If two or more persons act together pursuant to an agreement or understanding, whether formal or informal, to acquire or control an interest in relevant securities of an offeree company or a securities exchange offeror, they will be deemed to be a single person for the purpose of Rule 8.3 of the Code.

Opening Position Disclosures must also be made by the offeree company and by any offeror and Dealing Disclosures must also be made by the offeree company, by any offeror and by any persons acting in concert with any of them (see Rules 8.1, 8.2 and 8.4 of the Code).

Details of the offeree and offeror companies in respect of whose relevant securities Opening Position Disclosures and Dealing Disclosures must be made can be found in the Disclosure Table on the Takeover Panel's website at www.thetakeoverpanel.org.uk, including details of the number of relevant securities in issue, when the offer period commenced and when any offeror was first identified. You should contact the Panel's Market Surveillance Unit on +44 (0)20 7638 0129 if you are in any doubt as to whether you are required to make an Opening Position Disclosure or a Dealing Disclosure.

Further Information

This announcement is not intended to, and does not, constitute or form part of an offer, invitation or the solicitation of an offer to purchase or subscribe, otherwise acquire, subscribe for, sell or otherwise dispose of any securities, or the solicitation of any vote or approval in any jurisdiction, pursuant to this announcement or otherwise. Any offer, if made, will be made solely by certain offer documentation which will contain the full terms and conditions of any offer, including details of how it may be accepted. The release, publication or distribution of this announcement in whole or in part, directly or indirectly, in, into or from certain jurisdictions may be restricted by law and therefore persons in such jurisdictions should inform themselves about and observe such restrictions.

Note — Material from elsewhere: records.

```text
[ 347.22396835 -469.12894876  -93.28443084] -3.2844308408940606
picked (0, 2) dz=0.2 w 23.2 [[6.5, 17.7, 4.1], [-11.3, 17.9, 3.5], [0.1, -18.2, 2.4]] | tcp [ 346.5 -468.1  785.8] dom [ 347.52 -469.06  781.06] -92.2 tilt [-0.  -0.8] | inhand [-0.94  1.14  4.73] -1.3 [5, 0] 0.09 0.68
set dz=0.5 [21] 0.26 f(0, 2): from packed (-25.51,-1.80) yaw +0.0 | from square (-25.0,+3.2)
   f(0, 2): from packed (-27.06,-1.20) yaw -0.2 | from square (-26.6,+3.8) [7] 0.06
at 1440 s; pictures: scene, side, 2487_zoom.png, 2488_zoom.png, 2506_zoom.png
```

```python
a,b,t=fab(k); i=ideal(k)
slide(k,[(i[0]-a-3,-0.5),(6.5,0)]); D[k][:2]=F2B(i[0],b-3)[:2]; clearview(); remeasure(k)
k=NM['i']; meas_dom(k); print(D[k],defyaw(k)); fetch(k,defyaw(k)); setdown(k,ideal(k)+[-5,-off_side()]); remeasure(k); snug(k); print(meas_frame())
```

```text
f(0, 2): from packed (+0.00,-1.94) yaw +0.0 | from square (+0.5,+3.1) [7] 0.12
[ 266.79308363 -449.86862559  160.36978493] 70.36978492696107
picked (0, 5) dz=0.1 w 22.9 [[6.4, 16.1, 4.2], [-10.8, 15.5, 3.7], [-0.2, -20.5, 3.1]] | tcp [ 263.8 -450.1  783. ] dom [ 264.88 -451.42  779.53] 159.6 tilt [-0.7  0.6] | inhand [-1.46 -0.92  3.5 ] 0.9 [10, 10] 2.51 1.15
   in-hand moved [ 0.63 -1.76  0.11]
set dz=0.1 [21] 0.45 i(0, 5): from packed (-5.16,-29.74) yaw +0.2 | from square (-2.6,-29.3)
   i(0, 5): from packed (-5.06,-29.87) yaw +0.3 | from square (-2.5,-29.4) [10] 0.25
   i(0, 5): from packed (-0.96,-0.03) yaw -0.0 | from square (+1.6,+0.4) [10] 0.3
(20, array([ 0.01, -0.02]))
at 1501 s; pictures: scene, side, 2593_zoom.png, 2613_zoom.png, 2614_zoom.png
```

The distribution of this announcement in jurisdictions outside the United Kingdom and the availability of any offer to shareholders of AVEVA who are not resident in the United Kingdom may be restricted by the laws of relevant jurisdictions and therefore any persons who are subject to the laws of any jurisdiction other than the United Kingdom or shareholders of AVEVA who are not resident in the United Kingdom will need to inform themselves about, and observe, such restrictions. Any failure to comply with the restrictions may constitute a violation of the securities law of any such jurisdictions.